Evidence also suggests that Tax incentives can lead to round-tripping, particularly if incentives are targeted at FDI. Round tripping means money going out of the country and returning disguised as FDI, whereas its origin is local. Tax incentives have the potential to increase the rent of MNEs with no commensurate tax to pay and the risk to exacerbate inequality.

Perhaps one of the most important reasons to rethink tax incentives in Africa is the current work under the Pillar Two of the Unified Approach under the so-called Inclusive Framework on Base Erosion and Profit Shifting (IF-BEPS). Pillar Two proposes a global minimum tax rate to address the race to the bottom. The potential implication for this is that if an agreement is reached under the IF-BEPS African countries may lose out on revenues, as tax not collected in African countries may be collected in other countries.

What steps should be taken post-COVID?

As evidence shows that tax incentives are not key drivers of investment and the opportunity cost of the incentives are high with dire implications for the health sector in Africa, it becomes pertinent for African countries to re-evaluate and reform their tax incentives frameworks.

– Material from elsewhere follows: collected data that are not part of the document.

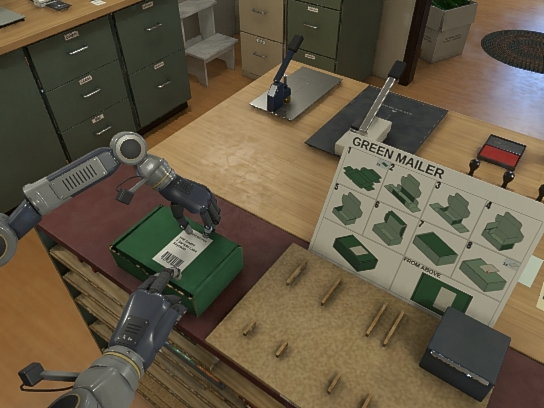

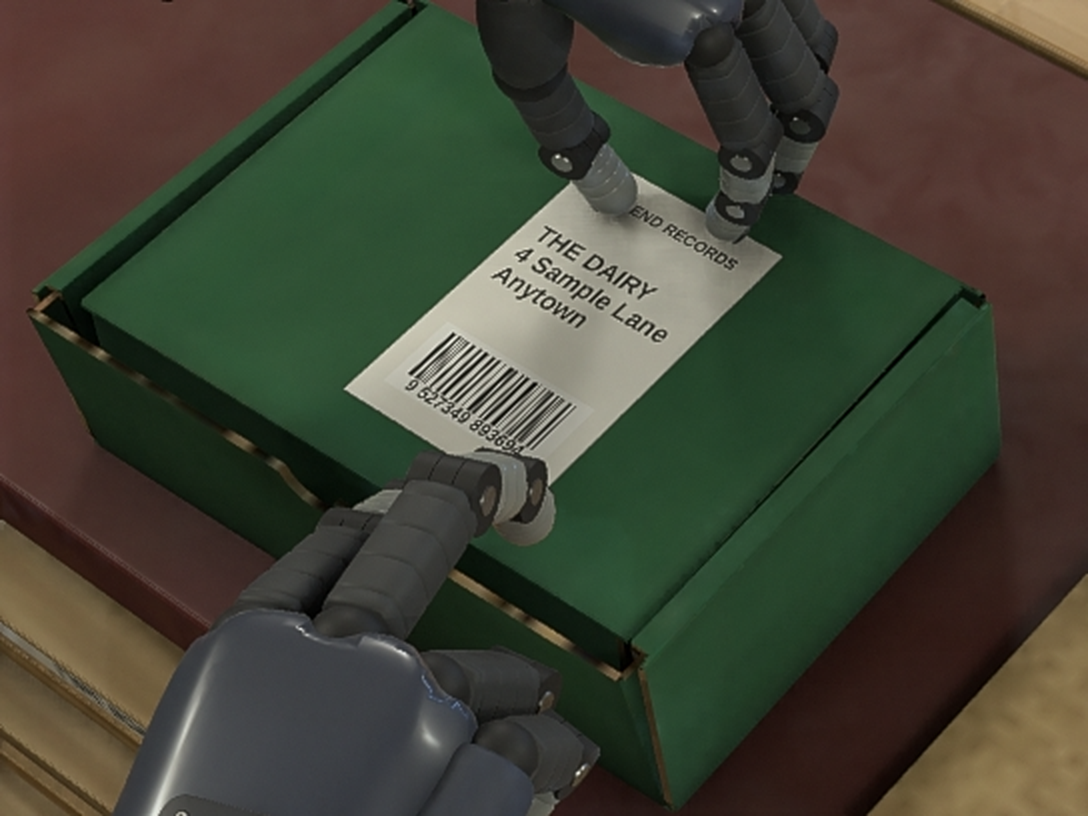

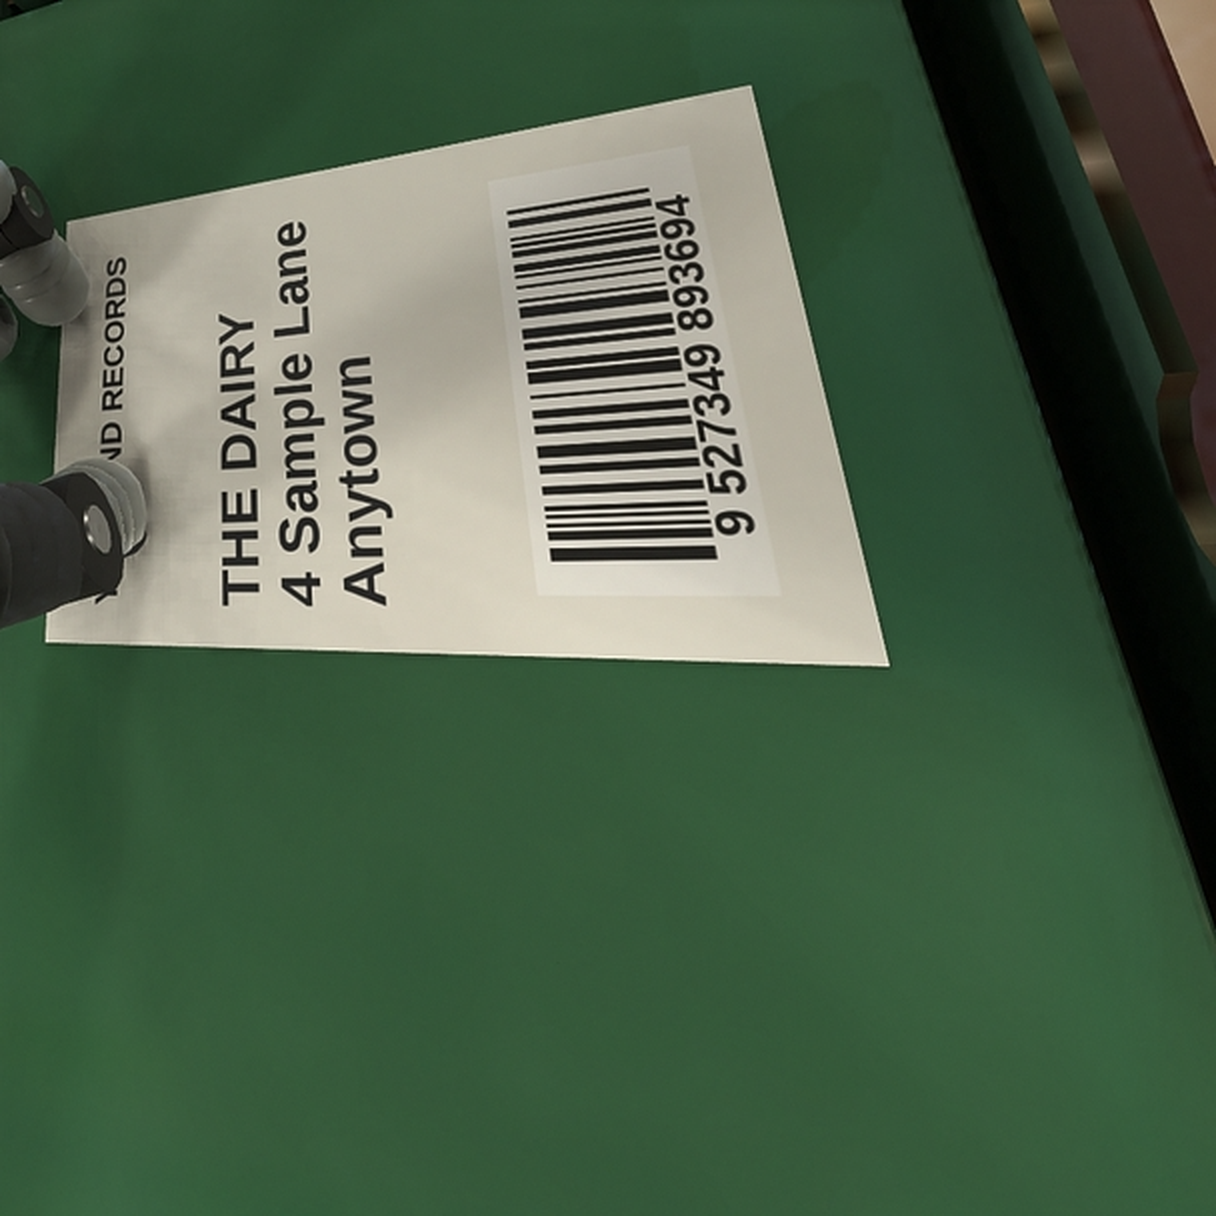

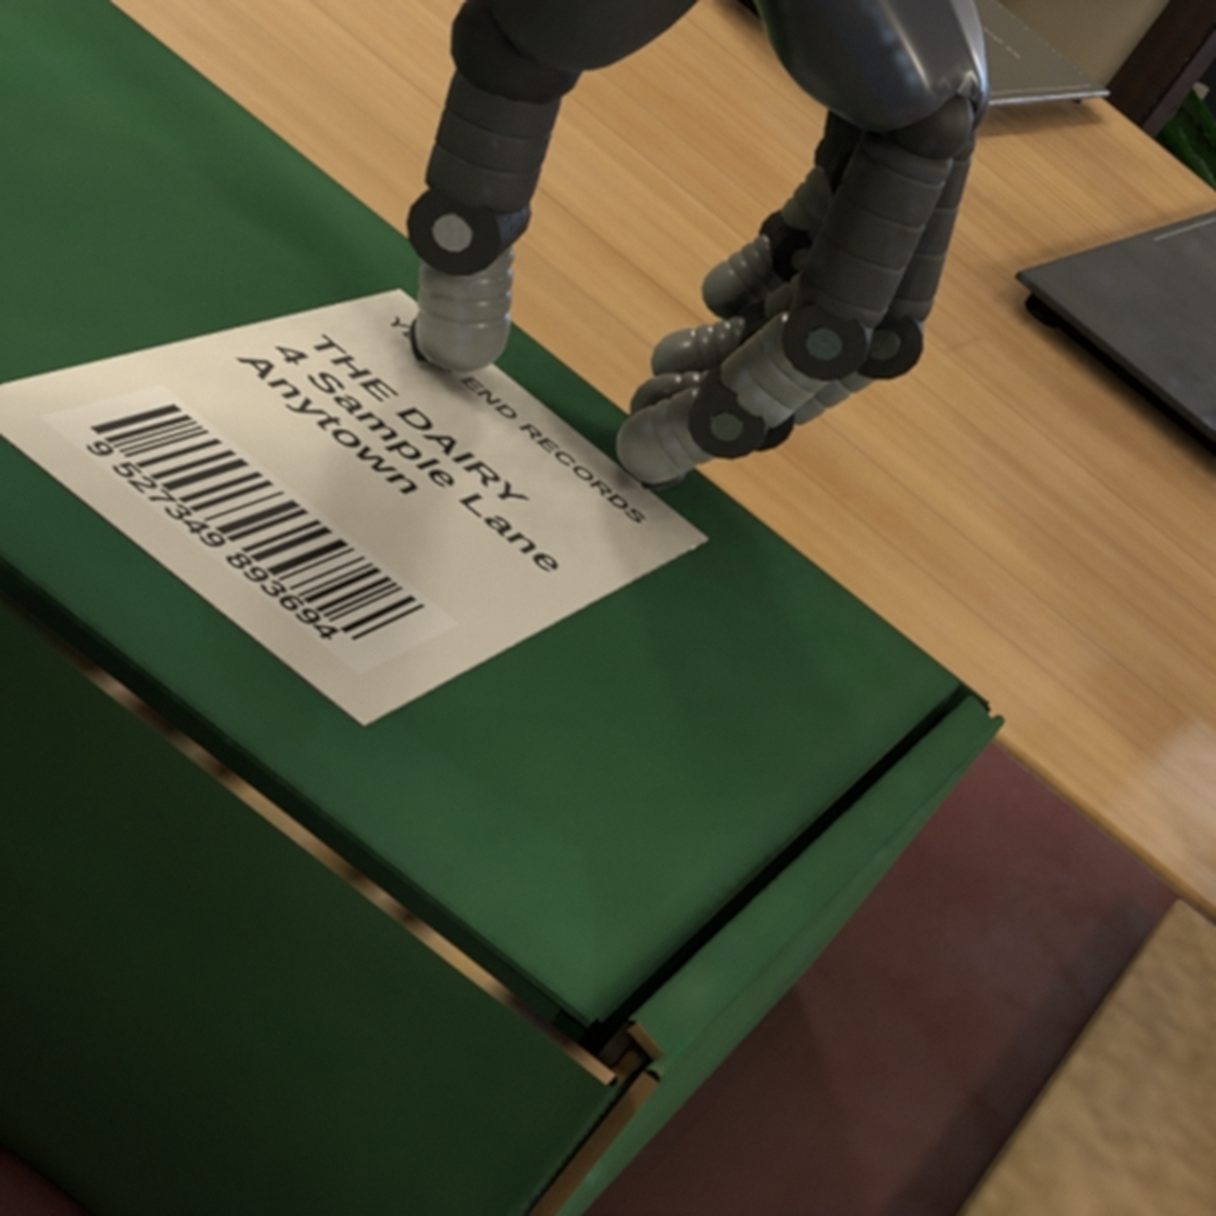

To achieve this, African countries need to ensure that all tax incentives are only considered after conducting a cost-benefit analysis of the potential impact of the incentives. If tax incentives are granted, they should be followed with periodic monitoring and evaluation to ensure standards are adhered to and the aims and objectives of the incentives are met.

Furthermore, African countries should focus on cost-based tax incentives which are less harmful than profit-based incentives. To improve the social contract between the state and citizen, transparency of tax incentives is necessary; therefore, information regarding the objectives of the incentives, the beneficiaries as well as the amount of revenue forgone due to the incentives should be made public.

Lastly, incentives, before being granted, should go through the parliamentary process with public participation for the necessary scrutiny and address any abuse that may arise from the use of discretionary powers by the executive.